Don't trust me, I can't get to half the web at work.
Training or docs frequently cite blocked material.
Sometimes I can report it, most of the time I just get a 'The proxy server isn’t responding" message, and that's all.
 
7:56 PM
Dammit. Was gonna close/delete a question, but got sniped by @ThomasOwens
 
@Oded Welcome to my world. :P
 
:P
 
8:15 PM
@Oded Here at Software Engineering, we call that "getting Oded'd."
21
Q: When is a software licensing question on topic?

durron597I would like to ask a question about software licensing.

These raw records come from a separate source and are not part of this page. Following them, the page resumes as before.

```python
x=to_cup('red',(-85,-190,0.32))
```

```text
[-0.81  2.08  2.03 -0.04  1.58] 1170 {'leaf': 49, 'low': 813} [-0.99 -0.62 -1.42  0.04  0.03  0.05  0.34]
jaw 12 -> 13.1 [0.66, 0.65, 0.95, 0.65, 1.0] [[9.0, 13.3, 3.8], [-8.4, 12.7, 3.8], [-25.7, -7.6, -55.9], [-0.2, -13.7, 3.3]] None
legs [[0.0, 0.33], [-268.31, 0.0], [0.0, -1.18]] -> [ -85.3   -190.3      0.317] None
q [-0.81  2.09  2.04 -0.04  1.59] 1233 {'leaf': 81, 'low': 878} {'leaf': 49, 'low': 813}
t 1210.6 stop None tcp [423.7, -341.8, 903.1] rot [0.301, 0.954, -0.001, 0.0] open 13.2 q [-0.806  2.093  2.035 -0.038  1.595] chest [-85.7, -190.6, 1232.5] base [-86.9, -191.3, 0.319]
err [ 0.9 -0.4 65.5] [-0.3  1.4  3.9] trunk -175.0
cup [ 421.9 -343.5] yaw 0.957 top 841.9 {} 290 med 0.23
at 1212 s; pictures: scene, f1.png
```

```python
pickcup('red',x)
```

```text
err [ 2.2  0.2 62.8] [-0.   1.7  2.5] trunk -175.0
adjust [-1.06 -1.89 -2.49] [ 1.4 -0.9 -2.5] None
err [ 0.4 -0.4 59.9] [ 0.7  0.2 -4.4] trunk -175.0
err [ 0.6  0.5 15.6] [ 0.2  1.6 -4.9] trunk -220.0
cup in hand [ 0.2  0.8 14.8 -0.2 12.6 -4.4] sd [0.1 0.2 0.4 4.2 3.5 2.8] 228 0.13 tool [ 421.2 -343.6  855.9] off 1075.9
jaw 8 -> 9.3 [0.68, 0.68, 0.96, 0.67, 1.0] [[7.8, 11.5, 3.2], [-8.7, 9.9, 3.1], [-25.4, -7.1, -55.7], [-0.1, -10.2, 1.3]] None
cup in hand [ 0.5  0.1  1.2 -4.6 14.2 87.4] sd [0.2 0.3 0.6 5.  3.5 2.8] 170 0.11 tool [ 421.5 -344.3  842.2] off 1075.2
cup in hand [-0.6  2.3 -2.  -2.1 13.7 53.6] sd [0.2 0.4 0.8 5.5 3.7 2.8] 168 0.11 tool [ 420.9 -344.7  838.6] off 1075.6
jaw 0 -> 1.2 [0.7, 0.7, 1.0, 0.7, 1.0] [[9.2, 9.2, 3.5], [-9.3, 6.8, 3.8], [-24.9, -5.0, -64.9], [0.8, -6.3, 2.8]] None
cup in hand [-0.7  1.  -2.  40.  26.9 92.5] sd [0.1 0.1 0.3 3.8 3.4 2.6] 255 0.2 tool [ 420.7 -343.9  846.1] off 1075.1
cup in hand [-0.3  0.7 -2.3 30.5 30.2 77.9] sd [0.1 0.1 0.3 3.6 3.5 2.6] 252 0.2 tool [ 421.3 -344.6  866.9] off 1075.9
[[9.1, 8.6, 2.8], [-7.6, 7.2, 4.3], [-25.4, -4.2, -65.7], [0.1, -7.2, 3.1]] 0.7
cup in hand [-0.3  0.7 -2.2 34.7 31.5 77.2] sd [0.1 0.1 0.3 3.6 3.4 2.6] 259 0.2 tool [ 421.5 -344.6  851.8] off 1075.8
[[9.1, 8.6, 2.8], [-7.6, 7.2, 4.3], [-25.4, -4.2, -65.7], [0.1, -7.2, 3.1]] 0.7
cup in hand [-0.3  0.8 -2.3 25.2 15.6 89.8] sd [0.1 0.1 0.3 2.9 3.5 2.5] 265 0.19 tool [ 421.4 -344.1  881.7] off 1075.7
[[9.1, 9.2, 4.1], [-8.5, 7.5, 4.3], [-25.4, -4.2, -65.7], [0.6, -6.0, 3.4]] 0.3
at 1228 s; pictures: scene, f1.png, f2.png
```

The help center says: If you have a question about... ... software licensing and it is not about... ... legal advice or aid It seems like there is a lot of overlap between those two categories. In what situations is my software lic...

Does this guidance need updating?
 
It needs discussion first.
I should make a Meta post.
I'll do that in just a few minutes.
 
8:31 PM
@RobertHarvey rolls off the tongue
 
Sometimes I feel like I don't value my time enough.
 
I certainly don't. Currently listening to the next Stack Overflow podcast, as it is being recorded.
 
Say hi to Spolsky for me?
 
0
Q: Should we continue to accept software licensing questions?

Thomas OwensOur current guidance regarding software licensing can be found here. The current guidance says that a general rule of thumb is that questions answerable by experts in software development are on-topic, while questions that need the expertise of a lawyer are off-topic. As we practice the craft of...

 
9:00 PM
2
Q: Should we continue to accept software licensing questions?

Thomas OwensOur current guidance regarding software licensing can be found here. The current guidance says that a general rule of thumb is that questions answerable by experts in software development are on-topic, while questions that need the expertise of a lawyer are off-topic. As we practice the craft of...

 
I answered too - community wiki style. :P
To be fair, it should be edited to make the best case for the position.
So if I left anything compelling out, please contribute to it.
 
9:22 PM
@AaronHall The only thing missing is what part of the SDLC licensing falls under.
Can you elaborate on it? Please use the SDLC definition on Wikipedia we link to in the Help Center since that's what we normalized on and there are too many SDLC definition
Also my train is crowded. The one before had a broken car.
 
jrh
10:23 PM
@amon thanks for the replies, I wasn't expecting a follow up so this was a neat surprise. I've worked with VTables a bit and even tried doing COM in plain C, so the class organization strategy is pretty clear. I like your answer there, (+1) I don't know why that question didn't come up in the searches I did.
I thought the way you compared messages in smalltalk to messages to a web sever was particularly interesting. I think that makes a lot of sense and coincidentally I think in the back of my mind I sort of felt like that was what OOP was intended to do, though I didn't really come to a good answer. I kind of just agonized back and forth about whether "Fox Mulder" programming was a good thing to do, and whether I was silly for not even trusting "my own" code.
I never came to a consistent conclusion but I sort of formed something in the middle
Also Smalltalk is really interesting but utterly unlike anything I've used before, and there's a bit of a learning curve it seems.